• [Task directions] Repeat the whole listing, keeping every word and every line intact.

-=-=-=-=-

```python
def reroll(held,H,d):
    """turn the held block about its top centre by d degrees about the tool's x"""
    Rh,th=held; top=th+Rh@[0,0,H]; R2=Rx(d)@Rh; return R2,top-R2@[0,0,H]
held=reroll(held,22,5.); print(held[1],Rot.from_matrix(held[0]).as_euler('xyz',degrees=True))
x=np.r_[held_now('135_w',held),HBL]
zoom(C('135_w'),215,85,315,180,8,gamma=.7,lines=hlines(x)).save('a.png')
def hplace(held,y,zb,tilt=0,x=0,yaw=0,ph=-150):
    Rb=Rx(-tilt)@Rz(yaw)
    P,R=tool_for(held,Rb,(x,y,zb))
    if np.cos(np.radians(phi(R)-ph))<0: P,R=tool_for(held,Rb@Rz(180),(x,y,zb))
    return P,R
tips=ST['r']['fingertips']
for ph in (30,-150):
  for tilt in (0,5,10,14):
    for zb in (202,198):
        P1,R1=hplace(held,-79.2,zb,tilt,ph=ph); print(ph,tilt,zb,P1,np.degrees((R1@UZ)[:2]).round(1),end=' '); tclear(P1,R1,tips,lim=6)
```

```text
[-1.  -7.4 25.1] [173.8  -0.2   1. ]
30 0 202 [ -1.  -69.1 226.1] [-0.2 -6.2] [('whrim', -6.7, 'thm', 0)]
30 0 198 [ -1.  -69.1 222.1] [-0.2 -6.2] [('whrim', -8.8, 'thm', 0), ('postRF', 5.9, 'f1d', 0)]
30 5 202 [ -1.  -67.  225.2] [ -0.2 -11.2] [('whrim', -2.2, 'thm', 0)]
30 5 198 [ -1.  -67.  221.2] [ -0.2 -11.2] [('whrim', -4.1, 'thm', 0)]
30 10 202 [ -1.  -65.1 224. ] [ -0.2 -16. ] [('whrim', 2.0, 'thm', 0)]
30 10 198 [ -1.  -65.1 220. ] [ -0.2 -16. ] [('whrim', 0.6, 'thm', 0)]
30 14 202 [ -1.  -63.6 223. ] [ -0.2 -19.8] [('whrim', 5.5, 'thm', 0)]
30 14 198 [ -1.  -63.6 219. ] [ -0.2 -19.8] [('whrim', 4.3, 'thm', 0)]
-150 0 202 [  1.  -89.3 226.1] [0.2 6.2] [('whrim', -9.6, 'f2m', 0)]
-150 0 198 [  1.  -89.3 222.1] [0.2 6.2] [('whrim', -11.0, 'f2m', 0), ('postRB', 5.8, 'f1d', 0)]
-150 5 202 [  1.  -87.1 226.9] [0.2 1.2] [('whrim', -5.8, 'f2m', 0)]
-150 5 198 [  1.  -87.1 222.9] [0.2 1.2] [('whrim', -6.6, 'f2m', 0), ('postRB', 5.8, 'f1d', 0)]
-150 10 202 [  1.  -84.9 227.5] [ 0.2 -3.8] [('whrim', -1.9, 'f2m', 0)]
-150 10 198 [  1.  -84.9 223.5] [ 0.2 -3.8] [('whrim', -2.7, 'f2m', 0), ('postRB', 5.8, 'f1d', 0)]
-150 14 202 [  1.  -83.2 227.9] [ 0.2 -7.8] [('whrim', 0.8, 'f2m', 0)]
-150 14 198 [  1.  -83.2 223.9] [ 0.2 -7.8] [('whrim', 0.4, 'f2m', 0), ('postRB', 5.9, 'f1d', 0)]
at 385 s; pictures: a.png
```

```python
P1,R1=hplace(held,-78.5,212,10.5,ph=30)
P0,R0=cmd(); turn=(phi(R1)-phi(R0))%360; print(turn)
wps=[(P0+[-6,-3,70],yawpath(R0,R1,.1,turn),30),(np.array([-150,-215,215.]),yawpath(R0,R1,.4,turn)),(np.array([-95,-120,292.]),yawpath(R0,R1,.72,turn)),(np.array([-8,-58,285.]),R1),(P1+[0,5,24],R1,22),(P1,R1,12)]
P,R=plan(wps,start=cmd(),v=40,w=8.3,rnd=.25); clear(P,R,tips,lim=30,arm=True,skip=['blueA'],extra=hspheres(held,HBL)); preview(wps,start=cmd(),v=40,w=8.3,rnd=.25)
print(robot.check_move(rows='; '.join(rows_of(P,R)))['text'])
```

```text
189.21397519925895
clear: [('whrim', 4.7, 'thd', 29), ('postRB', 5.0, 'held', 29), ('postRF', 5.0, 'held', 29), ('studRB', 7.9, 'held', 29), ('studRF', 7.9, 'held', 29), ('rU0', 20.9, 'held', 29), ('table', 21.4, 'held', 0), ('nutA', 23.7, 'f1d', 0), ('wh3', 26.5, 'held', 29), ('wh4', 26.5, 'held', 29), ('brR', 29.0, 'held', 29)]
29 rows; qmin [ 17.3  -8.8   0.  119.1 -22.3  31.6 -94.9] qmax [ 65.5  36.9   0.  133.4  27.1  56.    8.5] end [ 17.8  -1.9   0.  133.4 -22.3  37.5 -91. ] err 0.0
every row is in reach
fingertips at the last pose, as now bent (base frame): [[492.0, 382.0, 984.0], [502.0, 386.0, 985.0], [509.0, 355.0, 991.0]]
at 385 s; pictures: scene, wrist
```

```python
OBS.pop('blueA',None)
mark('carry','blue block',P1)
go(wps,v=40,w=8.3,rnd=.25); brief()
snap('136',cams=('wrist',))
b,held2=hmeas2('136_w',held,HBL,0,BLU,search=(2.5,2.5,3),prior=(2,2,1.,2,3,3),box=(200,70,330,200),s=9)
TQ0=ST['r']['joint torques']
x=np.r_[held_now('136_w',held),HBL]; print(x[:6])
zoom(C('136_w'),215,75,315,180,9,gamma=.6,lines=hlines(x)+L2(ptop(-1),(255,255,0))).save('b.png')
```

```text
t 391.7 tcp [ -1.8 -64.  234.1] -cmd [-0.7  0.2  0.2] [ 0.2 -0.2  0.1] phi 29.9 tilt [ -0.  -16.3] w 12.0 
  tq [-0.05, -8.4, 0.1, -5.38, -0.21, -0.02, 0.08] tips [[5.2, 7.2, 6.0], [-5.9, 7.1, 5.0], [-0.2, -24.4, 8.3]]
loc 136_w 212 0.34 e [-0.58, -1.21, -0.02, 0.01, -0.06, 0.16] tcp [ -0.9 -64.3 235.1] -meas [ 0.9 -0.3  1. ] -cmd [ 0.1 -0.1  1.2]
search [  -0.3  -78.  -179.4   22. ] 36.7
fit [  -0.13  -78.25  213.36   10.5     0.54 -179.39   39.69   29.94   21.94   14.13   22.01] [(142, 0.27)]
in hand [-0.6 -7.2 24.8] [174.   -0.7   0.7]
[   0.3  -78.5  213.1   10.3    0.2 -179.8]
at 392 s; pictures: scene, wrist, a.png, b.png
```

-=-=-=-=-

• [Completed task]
```python
def reroll(held,H,d):
    """turn the held block about its top centre by d degrees about the tool's x"""
    Rh,th=held; top=th+Rh@[0,0,H]; R2=Rx(d)@Rh; return R2,top-R2@[0,0,H]
held=reroll(held,22,5.); print(held[1],Rot.from_matrix(held[0]).as_euler('xyz',degrees=True))
x=np.r_[held_now('135_w',held),HBL]
zoom(C('135_w'),215,85,315,180,8,gamma=.7,lines=hlines(x)).save('a.png')
def hplace(held,y,zb,tilt=0,x=0,yaw=0,ph=-150):
    Rb=Rx(-tilt)@Rz(yaw)
    P,R=tool_for(held,Rb,(x,y,zb))
    if np.cos(np.radians(phi(R)-ph))<0: P,R=tool_for(held,Rb@Rz(180),(x,y,zb))
    return P,R
tips=ST['r']['fingertips']
for ph in (30,-150):
  for tilt in (0,5,10,14):
    for zb in (202,198):
        P1,R1=hplace(held,-79.2,zb,tilt,ph=ph); print(ph,tilt,zb,P1,np.degrees((R1@UZ)[:2]).round(1),end=' '); tclear(P1,R1,tips,lim=6)
```

```text
[-1.  -7.4 25.1] [173.8  -0.2   1. ]
30 0 202 [ -1.  -69.1 226.1] [-0.2 -6.2] [('whrim', -6.7, 'thm', 0)]
30 0 198 [ -1.  -69.1 222.1] [-0.2 -6.2] [('whrim', -8.8, 'thm', 0), ('postRF', 5.9, 'f1d', 0)]
30 5 202 [ -1.  -67.  225.2] [ -0.2 -11.2] [('whrim', -2.2, 'thm', 0)]
30 5 198 [ -1.  -67.  221.2] [ -0.2 -11.2] [('whrim', -4.1, 'thm', 0)]
30 10 202 [ -1.  -65.1 224. ] [ -0.2 -16. ] [('whrim', 2.0, 'thm', 0)]
30 10 198 [ -1.  -65.1 220. ] [ -0.2 -16. ] [('whrim', 0.6, 'thm', 0)]
30 14 202 [ -1.  -63.6 223. ] [ -0.2 -19.8] [('whrim', 5.5, 'thm', 0)]
30 14 198 [ -1.  -63.6 219. ] [ -0.2 -19.8] [('whrim', 4.3, 'thm', 0)]
-150 0 202 [  1.  -89.3 226.1] [0.2 6.2] [('whrim', -9.6, 'f2m', 0)]
-150 0 198 [  1.  -89.3 222.1] [0.2 6.2] [('whrim', -11.0, 'f2m', 0), ('postRB', 5.8, 'f1d', 0)]
-150 5 202 [  1.  -87.1 226.9] [0.2 1.2] [('whrim', -5.8, 'f2m', 0)]
-150 5 198 [  1.  -87.1 222.9] [0.2 1.2] [('whrim', -6.6, 'f2m', 0), ('postRB', 5.8, 'f1d', 0)]
-150 10 202 [  1.  -84.9 227.5] [ 0.2 -3.8] [('whrim', -1.9, 'f2m', 0)]
-150 10 198 [  1.  -84.9 223.5] [ 0.2 -3.8] [('whrim', -2.7, 'f2m', 0), ('postRB', 5.8, 'f1d', 0)]
-150 14 202 [  1.  -83.2 227.9] [ 0.2 -7.8] [('whrim', 0.8, 'f2m', 0)]
-150 14 198 [  1.  -83.2 223.9] [ 0.2 -7.8] [('whrim', 0.4, 'f2m', 0), ('postRB', 5.9, 'f1d', 0)]
at 385 s; pictures: a.png
```

```python
P1,R1=hplace(held,-78.5,212,10.5,ph=30)
P0,R0=cmd(); turn=(phi(R1)-phi(R0))%360; print(turn)
wps=[(P0+[-6,-3,70],yawpath(R0,R1,.1,turn),30),(np.array([-150,-215,215.]),yawpath(R0,R1,.4,turn)),(np.array([-95,-120,292.]),yawpath(R0,R1,.72,turn)),(np.array([-8,-58,285.]),R1),(P1+[0,5,24],R1,22),(P1,R1,12)]
P,R=plan(wps,start=cmd(),v=40,w=8.3,rnd=.25); clear(P,R,tips,lim=30,arm=True,skip=['blueA'],extra=hspheres(held,HBL)); preview(wps,start=cmd(),v=40,w=8.3,rnd=.25)
print(robot.check_move(rows='; '.join(rows_of(P,R)))['text'])
```

```text
189.21397519925895
clear: [('whrim', 4.7, 'thd', 29), ('postRB', 5.0, 'held', 29), ('postRF', 5.0, 'held', 29), ('studRB', 7.9, 'held', 29), ('studRF', 7.9, 'held', 29), ('rU0', 20.9, 'held', 29), ('table', 21.4, 'held', 0), ('nutA', 23.7, 'f1d', 0), ('wh3', 26.5, 'held', 29), ('wh4', 26.5, 'held', 29), ('brR', 29.0, 'held', 29)]
29 rows; qmin [ 17.3  -8.8   0.  119.1 -22.3  31.6 -94.9] qmax [ 65.5  36.9   0.  133.4  27.1  56.    8.5] end [ 17.8  -1.9   0.  133.4 -22.3  37.5 -91. ] err 0.0
every row is in reach
fingertips at the last pose, as now bent (base frame): [[492.0, 382.0, 984.0], [502.0, 386.0, 985.0], [509.0, 355.0, 991.0]]
at 385 s; pictures: scene, wrist
```

```python
OBS.pop('blueA',None)
mark('carry','blue block',P1)
go(wps,v=40,w=8.3,rnd=.25); brief()
snap('136',cams=('wrist',))
b,held2=hmeas2('136_w',held,HBL,0,BLU,search=(2.5,2.5,3),prior=(2,2,1.,2,3,3),box=(200,70,330,200),s=9)
TQ0=ST['r']['joint torques']
x=np.r_[held_now('136_w',held),HBL]; print(x[:6])
zoom(C('136_w'),215,75,315,180,9,gamma=.6,lines=hlines(x)+L2(ptop(-1),(255,255,0))).save('b.png')
```

```text
t 391.7 tcp [ -1.8 -64.  234.1] -cmd [-0.7  0.2  0.2] [ 0.2 -0.2  0.1] phi 29.9 tilt [ -0.  -16.3] w 12.0 
  tq [-0.05, -8.4, 0.1, -5.38, -0.21, -0.02, 0.08] tips [[5.2, 7.2, 6.0], [-5.9, 7.1, 5.0], [-0.2, -24.4, 8.3]]
loc 136_w 212 0.34 e [-0.58, -1.21, -0.02, 0.01, -0.06, 0.16] tcp [ -0.9 -64.3 235.1] -meas [ 0.9 -0.3  1. ] -cmd [ 0.1 -0.1  1.2]
search [  -0.3  -78.  -179.4   22. ] 36.7
fit [  -0.13  -78.25  213.36   10.5     0.54 -179.39   39.69   29.94   21.94   14.13   22.01] [(142, 0.27)]
in hand [-0.6 -7.2 24.8] [174.   -0.7   0.7]
[   0.3  -78.5  213.1   10.3    0.2 -179.8]
at 392 s; pictures: scene, wrist, a.png, b.png
```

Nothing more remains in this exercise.